The time had come for National Socialism to realize its cruellest designs against human life and freedom. It is a lie that it was the pressures of the war that forced the Fascist leaders to undertake these measures. On the contrary, danger and a lack of confidence in their own power were what most served to restrain and temper them.
If Fascism should ever be fully assured of its final triumph, the world will choke in blood. If the day ever dawns when Fascism is without armed enemies, then its executioners will know no restraint::he greatest enemy of Fascism is man.

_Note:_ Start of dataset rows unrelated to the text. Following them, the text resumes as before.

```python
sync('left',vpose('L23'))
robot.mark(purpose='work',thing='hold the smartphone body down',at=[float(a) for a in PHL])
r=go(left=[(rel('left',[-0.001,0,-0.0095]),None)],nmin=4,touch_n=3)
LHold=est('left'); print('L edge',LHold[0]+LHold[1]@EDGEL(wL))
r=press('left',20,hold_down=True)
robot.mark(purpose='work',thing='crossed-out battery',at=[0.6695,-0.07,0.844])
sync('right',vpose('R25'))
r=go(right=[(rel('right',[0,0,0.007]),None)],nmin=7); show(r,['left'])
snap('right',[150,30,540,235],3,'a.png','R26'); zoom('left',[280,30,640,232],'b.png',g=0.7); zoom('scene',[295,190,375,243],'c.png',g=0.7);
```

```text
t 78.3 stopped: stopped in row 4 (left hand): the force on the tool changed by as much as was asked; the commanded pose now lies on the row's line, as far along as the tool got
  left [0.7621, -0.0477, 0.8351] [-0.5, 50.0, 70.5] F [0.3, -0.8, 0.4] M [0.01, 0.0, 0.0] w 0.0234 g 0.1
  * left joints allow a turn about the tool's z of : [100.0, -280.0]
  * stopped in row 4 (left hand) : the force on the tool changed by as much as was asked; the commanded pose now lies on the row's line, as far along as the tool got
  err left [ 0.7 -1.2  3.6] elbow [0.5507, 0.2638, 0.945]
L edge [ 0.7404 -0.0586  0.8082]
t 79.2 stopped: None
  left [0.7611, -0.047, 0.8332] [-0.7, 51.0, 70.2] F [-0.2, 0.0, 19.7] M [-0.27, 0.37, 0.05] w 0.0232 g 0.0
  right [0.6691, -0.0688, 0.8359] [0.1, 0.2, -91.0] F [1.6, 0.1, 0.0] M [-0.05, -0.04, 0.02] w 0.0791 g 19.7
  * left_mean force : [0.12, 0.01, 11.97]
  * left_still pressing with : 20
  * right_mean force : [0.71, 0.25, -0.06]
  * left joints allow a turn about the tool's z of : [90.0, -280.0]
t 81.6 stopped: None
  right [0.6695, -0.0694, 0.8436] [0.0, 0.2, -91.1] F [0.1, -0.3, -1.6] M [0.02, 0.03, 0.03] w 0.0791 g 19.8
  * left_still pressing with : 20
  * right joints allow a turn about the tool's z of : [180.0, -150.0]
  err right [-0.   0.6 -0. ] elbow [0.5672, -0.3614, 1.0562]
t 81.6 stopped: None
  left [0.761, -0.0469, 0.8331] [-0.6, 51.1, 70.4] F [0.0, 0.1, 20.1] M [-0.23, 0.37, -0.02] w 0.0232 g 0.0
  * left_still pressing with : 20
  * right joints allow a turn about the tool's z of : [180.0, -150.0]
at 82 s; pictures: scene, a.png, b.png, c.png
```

In the autumn of 1942, during the apogee of National Socialism's military success, the government of the Reich announced a series of cruel and inhuman decrees: under one of these, that of 12 September, European Jewry was removed from the jurisdiction of the ordinary courts and transferred to that of the Gestapo.
Adolf Hitler and the Party leadership had decided upon the final destruction of the Jewish nation.
43
From time to time Sofya Osipovna Levinton remembered her old life: her five years at Zurich University, the summer holiday she had spent in Paris and Italy, the concerts she had been to at the Conservatory, the expeditions to the mountains of Central Asia, her thirty-two years as a doctor, her favourite dishes, the friends whose lives, with all their ups and downs, had been intertwined with her own, her frequent telephone calls, the odd phrases of Ukrainian she had always used, her games of cards, the belongings she had left in her room in Moscow.
She also remembered her time in Stalingrad – together with Alexandra Vladimirovna, Zhenya, Seryozha, Vera and Marusya. The closer people had been to her, the further away they now seemed.
Early one evening, while their train stood in a siding somewhere near Kiev, she was searching her collar for lice; two middle-aged women beside her were chattering away, very quietly, in Yiddish. She suddenly realized with absolute clarity that all this really was happening to her – to Sonechka, Sonka, Sofya, Major Sofya Osipovna Levinton of the Medical Service.
The most fundamental change in people at this time was a weakening of their sense of individual identity; their sense of fate grew correspondingly stronger.